As circunstâncias históricas irreversíveis do final do Século XIX enriqueceram a cultura humana com uma segunda versão da Gênese de Kardec. Ficamos com duas ótimas versões, cada uma com suas qualidades e defeitos, porém, equivalentes em importância e direito de cidadania. Intensos debates surgiram após o resgate da versão esquecida, seguidos de pesquisas serenas e imparciais, que não lograram estabelecer um conhecimento preciso dos fatos ocorridos há século e meio.
Não houve nenhum fato novo, não se descobriu nenhuma novidade que fizesse pender a balança em favor de qualquer das duas partes em conflito no século XIX, quando o Sausse afirmava que houve uma infamante adulteração da obra, e o Leymarie dizia que a infâmia recaía sobre quem acusava sem provas.
Agora, surge uma campanha massiva e maciça, apoiada por tradicionais instituições espíritas, com adesões entusiasmadas de espíritas que, muitos deles, isto não se pode negar, não mergulharam na história e nunca chegaram a comparar as duas versões (oxalá tenham lido inteiramente uma delas que seja) e, baseados numa pesquisa que, se bem tenha sido árdua, sacrificiosa, desinteressada e heróica, foi, ao mesmo tempo, equivocada, ingenuamente falaciosa e precipitada em afirmar uma certeza sem nenhum fato novo que a justifique e, pretende (a campanha, não a pesquisa), anatematizar, destruir, rejeitar e lançar no esquecimento uma das versões.

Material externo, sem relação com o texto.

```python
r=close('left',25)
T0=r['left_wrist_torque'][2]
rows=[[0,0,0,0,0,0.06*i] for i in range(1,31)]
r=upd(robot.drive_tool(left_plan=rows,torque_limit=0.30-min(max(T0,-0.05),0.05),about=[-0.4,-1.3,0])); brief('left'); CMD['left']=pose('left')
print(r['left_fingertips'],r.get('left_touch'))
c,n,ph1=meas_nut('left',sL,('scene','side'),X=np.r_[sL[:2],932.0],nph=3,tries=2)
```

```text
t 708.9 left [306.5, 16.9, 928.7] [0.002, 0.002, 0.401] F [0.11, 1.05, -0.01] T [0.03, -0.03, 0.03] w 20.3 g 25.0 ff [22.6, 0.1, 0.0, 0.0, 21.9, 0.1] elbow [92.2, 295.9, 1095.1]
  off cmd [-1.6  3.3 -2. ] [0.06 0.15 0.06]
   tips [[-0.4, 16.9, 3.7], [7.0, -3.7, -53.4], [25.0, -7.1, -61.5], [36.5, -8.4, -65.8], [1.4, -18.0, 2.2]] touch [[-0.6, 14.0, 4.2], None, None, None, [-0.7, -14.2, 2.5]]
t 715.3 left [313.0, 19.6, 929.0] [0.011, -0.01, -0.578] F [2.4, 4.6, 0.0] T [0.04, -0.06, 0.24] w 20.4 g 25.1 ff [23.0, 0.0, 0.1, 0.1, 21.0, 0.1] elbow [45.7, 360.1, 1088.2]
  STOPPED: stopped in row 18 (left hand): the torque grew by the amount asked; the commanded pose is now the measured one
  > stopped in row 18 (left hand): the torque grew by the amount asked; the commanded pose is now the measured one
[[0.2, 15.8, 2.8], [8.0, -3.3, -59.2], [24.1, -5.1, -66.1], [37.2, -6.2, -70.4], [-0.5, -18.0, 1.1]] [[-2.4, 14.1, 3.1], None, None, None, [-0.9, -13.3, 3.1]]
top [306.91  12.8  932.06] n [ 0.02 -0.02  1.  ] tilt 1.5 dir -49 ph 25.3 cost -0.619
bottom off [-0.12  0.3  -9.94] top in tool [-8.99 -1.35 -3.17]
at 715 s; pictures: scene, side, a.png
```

Como se houvesse senso em uma vingança: resgatar a edição esquecida por um século e aplicar o mesmo castigo do esquecimento à outra.
Ora, a história nos brindou com duas versões; como tributo, dissolveu em suas brumas do tempo todo e qualquer fato, documental ou não, que nos permitisse negar com certeza que o autor empenhou horas de trabalho revisando sua obra.
Não. Não haverá um retardatário e nostálgico auto de fé para a imolação de nenhuma das duas versões.
Não se muda a história ao prazer de grupos ou ao sabor de embates políticos intra-institucionais. A história, forjada por todos os homens é maior e mais forte do que cada um deles ou de qualquer grupo em separado. E, a história gerou duas versões de uma mesma obra. Ninguém vai mudar isto. Não haverá um "Fahrenheit 451" para nenhuma obra em especial. Biblioclastas "no pasarán"!